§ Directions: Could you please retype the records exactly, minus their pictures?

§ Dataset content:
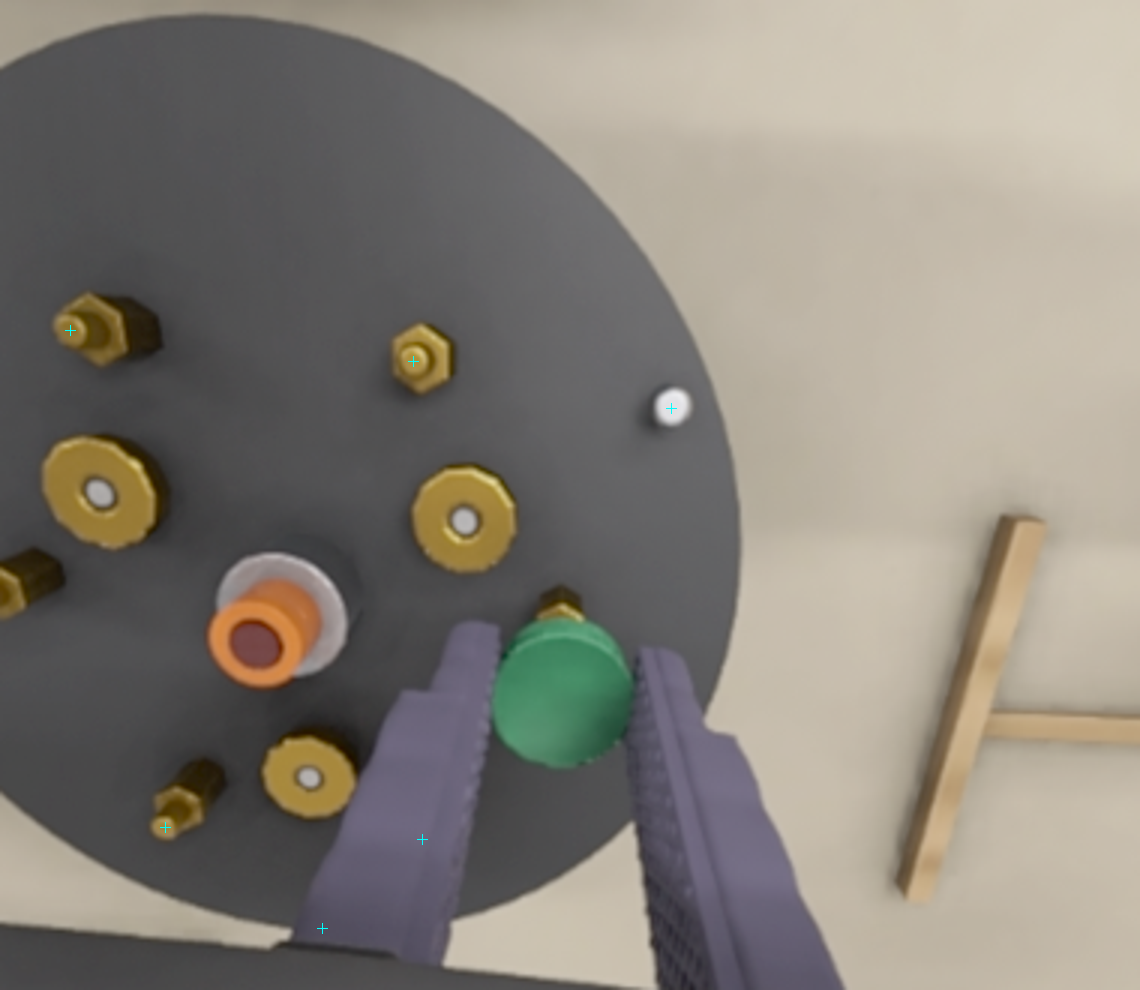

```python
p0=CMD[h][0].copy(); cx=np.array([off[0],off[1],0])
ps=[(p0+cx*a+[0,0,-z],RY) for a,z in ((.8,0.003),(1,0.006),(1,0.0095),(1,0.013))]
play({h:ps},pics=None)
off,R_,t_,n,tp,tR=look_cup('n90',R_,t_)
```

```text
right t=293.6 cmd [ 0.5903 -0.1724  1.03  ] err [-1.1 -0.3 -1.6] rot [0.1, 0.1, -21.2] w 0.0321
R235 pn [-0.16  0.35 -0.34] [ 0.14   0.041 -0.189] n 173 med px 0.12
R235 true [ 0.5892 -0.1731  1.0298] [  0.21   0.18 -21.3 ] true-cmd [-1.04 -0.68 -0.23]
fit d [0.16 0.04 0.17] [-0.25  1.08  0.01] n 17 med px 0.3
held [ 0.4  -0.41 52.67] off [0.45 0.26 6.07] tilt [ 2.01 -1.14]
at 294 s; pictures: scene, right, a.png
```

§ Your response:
```python
p0=CMD[h][0].copy(); cx=np.array([off[0],off[1],0])
ps=[(p0+cx*a+[0,0,-z],RY) for a,z in ((.8,0.003),(1,0.006),(1,0.0095),(1,0.013))]
play({h:ps},pics=None)
off,R_,t_,n,tp,tR=look_cup('n90',R_,t_)
```

```text
right t=293.6 cmd [ 0.5903 -0.1724  1.03  ] err [-1.1 -0.3 -1.6] rot [0.1, 0.1, -21.2] w 0.0321
R235 pn [-0.16  0.35 -0.34] [ 0.14   0.041 -0.189] n 173 med px 0.12
R235 true [ 0.5892 -0.1731  1.0298] [  0.21   0.18 -21.3 ] true-cmd [-1.04 -0.68 -0.23]
fit d [0.16 0.04 0.17] [-0.25  1.08  0.01] n 17 med px 0.3
held [ 0.4  -0.41 52.67] off [0.45 0.26 6.07] tilt [ 2.01 -1.14]
at 294 s; pictures: scene, right, a.png
```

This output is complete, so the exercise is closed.